Since the last edition of this work, there hath been published An Essay of Health and long Life, Pag. 42, 43, 44. by Dr. Cheyne, wherein this truth is asserted too, ‘That water was the primitive, original beverage—(and happy had it been for the race of mankind, if other mixt and artificial liquors had never been invented) and that water alone is sufficient and effectual for all the purposes of human wants in drink. Strong liquors were never designed for common use, tho’ now we see the better sort scarce ever dilute their food with any other liquor: And thereby we see their blood becomes inflamed into gout, stone, rheumatisms, raging fevers, and pleurisies; and their passions enraged into quarrels, murders, and blasphemies; their juices dried up; and their solids scorched and shriveled.’ This author, p. 46., exclaims against strong drinks, as the root of one half of all the human miseries; but finds they are unwilling to leave them off, pretending the danger of all sudden changes. But he alledgeth, ‘That he hath known good and constant effects from leaving off suddenly great quantities of wine, and flesh-meats too, by those accustomed to both; and never observed any ill consequences from it in any case whatsoever; but that broken constitutions have thereby lived longer, and grown better, by so doing.’
Some few, and but very few, have pretended, that by leaving off wine and strong drink, and using only water, they found their bodies weakened: But this perhaps may proceed only from the same fancy which made the lady believe her doctor could not cure her, because he did not keep a coach. There may be some constitutions that water doth not agree with, even as cheese will not agree with some: Nay, I once met with an ancient woman, who affirmed, she could not, and never did eat bread. And there are so few in comparison to them who have found benefit by the use of water, to those who have not, that no wise man will refrain on their account, till, upon trial, he really finds it will not agree with him.

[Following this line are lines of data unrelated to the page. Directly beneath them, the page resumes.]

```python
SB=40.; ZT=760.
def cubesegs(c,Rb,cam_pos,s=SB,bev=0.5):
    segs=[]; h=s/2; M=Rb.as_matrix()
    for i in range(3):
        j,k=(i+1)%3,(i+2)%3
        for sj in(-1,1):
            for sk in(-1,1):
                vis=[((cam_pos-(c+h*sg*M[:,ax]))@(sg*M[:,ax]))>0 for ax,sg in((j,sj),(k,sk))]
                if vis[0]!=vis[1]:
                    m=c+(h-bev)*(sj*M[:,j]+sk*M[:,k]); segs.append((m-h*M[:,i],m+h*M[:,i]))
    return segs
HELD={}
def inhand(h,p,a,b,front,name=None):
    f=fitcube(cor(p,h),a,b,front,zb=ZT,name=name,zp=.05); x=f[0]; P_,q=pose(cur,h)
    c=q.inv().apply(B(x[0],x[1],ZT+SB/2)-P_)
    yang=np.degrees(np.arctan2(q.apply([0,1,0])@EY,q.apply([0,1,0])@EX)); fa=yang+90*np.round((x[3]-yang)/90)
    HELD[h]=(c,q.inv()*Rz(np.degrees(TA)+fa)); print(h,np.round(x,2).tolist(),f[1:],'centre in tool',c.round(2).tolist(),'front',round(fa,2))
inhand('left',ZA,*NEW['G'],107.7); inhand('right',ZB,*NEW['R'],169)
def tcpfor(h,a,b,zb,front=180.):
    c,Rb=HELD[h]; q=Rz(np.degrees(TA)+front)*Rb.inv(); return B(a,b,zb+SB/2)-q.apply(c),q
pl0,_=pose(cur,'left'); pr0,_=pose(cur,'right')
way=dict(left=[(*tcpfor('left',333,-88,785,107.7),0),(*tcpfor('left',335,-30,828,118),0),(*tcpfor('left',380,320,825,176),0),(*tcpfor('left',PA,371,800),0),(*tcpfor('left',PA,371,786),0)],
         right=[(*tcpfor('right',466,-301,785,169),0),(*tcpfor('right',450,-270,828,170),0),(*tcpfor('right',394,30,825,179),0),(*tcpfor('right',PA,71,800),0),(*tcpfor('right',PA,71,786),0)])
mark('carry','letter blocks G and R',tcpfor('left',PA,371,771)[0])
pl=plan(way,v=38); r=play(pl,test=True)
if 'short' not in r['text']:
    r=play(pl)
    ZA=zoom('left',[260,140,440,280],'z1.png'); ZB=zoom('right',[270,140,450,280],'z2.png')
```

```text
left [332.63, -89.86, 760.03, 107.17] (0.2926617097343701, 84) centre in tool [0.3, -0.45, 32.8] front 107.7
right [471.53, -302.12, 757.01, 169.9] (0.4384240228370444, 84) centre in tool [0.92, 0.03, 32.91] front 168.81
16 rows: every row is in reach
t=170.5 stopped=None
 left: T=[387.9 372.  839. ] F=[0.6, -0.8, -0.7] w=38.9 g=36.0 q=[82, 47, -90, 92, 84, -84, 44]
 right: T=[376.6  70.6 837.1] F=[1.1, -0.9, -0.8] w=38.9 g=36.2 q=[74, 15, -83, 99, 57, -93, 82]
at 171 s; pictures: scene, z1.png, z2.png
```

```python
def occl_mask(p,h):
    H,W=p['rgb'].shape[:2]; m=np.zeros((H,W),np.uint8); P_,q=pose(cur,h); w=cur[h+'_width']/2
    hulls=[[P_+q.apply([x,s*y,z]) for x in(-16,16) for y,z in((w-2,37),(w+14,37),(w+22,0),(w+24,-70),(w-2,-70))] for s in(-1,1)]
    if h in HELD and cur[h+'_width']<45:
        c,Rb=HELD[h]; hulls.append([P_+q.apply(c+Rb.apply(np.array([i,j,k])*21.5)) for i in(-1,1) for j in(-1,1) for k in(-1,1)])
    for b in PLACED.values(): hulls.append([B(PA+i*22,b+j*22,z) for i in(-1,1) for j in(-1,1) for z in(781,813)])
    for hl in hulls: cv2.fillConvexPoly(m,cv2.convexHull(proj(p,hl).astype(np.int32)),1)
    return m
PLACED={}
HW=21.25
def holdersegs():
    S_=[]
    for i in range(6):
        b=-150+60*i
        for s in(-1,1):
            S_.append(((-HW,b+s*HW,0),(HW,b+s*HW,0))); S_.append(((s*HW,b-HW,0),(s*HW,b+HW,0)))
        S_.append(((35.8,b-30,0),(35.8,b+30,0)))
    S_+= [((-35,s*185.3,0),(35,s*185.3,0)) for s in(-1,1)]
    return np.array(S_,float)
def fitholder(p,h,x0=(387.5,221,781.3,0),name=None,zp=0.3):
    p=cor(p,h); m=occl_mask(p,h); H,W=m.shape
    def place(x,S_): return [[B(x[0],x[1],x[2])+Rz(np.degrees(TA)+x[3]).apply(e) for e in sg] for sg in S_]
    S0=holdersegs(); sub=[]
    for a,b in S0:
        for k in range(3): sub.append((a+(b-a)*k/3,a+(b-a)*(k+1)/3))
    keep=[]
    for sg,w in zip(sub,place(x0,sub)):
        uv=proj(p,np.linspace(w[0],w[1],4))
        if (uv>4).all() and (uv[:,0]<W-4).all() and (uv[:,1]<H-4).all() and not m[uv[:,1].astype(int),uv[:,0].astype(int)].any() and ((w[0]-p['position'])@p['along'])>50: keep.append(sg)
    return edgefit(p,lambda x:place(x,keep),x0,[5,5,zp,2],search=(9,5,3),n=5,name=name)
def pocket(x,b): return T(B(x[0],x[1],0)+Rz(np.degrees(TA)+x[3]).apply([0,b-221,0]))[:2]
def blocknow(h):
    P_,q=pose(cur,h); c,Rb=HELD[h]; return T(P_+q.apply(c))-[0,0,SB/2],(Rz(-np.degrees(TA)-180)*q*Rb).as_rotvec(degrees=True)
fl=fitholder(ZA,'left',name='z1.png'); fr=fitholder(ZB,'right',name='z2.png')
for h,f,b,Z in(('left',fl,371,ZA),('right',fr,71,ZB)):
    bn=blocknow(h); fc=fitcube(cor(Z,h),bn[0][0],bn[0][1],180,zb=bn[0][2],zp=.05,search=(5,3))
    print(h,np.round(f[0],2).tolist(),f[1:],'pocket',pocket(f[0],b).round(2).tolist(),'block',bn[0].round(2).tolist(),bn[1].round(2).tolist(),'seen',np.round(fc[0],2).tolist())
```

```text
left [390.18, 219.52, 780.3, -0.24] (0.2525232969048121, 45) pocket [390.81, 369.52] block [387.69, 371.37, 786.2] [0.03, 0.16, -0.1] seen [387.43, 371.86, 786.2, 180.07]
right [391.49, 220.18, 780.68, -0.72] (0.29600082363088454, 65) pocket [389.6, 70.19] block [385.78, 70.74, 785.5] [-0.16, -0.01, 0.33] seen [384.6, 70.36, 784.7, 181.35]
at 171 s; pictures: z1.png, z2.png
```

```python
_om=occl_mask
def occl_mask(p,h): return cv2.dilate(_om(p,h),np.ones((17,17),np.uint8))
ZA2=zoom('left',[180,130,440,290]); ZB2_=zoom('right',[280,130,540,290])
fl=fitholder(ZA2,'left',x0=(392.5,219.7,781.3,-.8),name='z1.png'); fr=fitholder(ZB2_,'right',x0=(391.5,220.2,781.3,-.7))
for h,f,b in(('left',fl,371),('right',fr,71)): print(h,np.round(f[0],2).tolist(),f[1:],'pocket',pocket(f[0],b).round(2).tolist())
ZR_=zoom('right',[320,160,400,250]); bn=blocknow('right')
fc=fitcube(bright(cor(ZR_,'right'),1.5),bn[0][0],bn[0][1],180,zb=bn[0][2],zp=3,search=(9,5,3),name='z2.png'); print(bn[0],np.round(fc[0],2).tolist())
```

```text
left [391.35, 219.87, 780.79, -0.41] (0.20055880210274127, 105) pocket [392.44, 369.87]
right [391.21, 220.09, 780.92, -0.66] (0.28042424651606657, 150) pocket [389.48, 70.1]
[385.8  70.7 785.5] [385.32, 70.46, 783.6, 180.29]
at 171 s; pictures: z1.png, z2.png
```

One of the most ingenious watch-makers in London, very lately, from a long continued flux, was very much weakened, and entirely lost his appetite, so far that he could eat no food whatsoever: He had the advice of an able physician, his intimate acquaintance, who could not give him any relief: He, upon reading my book, came to ask me, whether I thought he might venture to drink water? I thereupon prevailed with him to drink half a pint of cold water going to bed, and half a pint in the morning: He, tho’ an immoderate drinker of wine before, was so far from being injured by it, that in a fortnight he began to eat, and in about a month recovered as good a date of health and countenance as he had before.